Happy Meal Ltd. HuMiLiaTeD. Her Majesty’s Latent Torpedo Disasters. Eschewing easy categorisation in their very name, HMLTD apparently stands for all and none of the above.
Turning heads for the last three years with their glam/punk/EDM/honest to god pop explosion, and tales of raucous shows complete with angels handing out lipstick amid the pungency of burning hair in their efforts for a truly multi-sensory live experience, their kaleidoscopic plume breathed much needed life to the notion of the ‘rock band’, an archetype in crisis struggling with creative stagnation and political irrelevancy.
Like Kraftwerk or Devo, this is a band underpinned with an ethos, fully realised right from their debut single, ‘Stained’. Dismantling gender boundaries as gleefully as they do with genre, their initial output presented a vision of masculinity free from its rigid demands for conformity. Accusations of ‘queer appropriation’ have arisen, with the band insisting on their act being an expression of their unadulterated identities, and an encouragement for society to do likewise.
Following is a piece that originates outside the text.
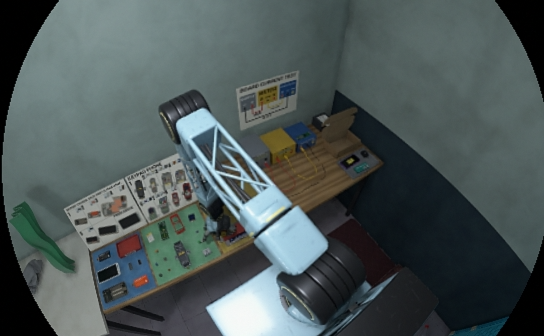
Hate Music Last Time Delete signals an appetite to enter the mainstream and turn it inside out. Signing to big label Sony Music, and attracting the attention of Justin Tranter (collaborator of Britney Spears and Justin Bieber no less), their brand of sonic hedonism is given a deliciously sleek commercial appeal, adding further subversion to a band that sang of Mother Teresa ‘being stained’.
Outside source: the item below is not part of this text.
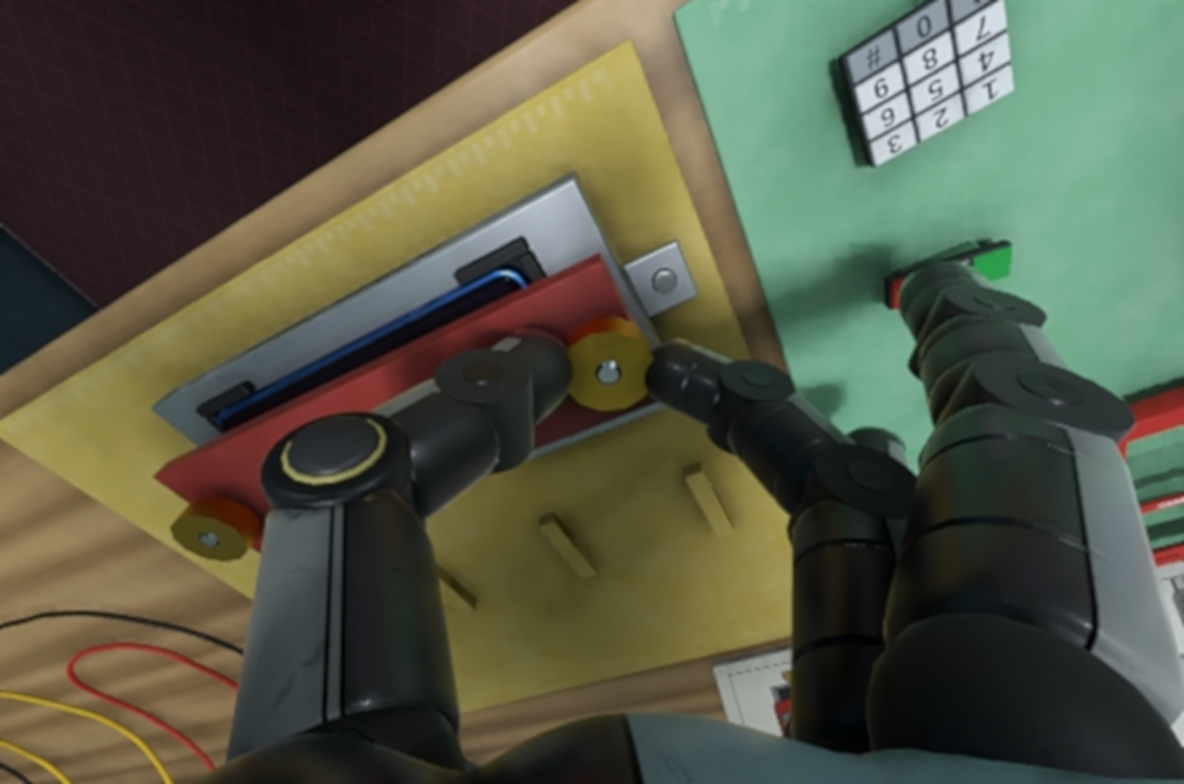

HMLTD EP wastes no time in its radio friendly affirmation with its first track, ‘Pictures of You’. A sultry smooth electro-pop banger, exploring narcissism and sexuality in the internet age, is confidently allowed to strut uninterrupted with their standard genre U-turns, all delivered with a Dave Gahan croon. Things heat up with the giddy euphoria of ‘Proxy Love’, club land bounce donks its way to baroque synth-pop, a paean to self-love peppered with cheesy string stabs. ‘Mannequin’ seamlessly follows, continuing their pre-occupations with identity and the body, and feeling like a spiritual successor to Roxy Music’s ‘In Every Dream Home a Heartache’, before screeching to a halt with the dizzying stomp of ‘Apple of My Eye’.
The disparate cataclysm that was their first three singles have been refined and distilled into a satisfying cohesion, without compromising on their provocative blitz, and with their confident embrace of a new commercial direction, songs of masturbation and camera rolls are deceptively at home amid the Radio 1 pop climate. Jello Biafra instructed to not fight the media, but become it, and HMLTD EP looks set to mould pop in its own image, and it will look like their Jenkin van Zyl videos. Pretty good for a band yet to release an album.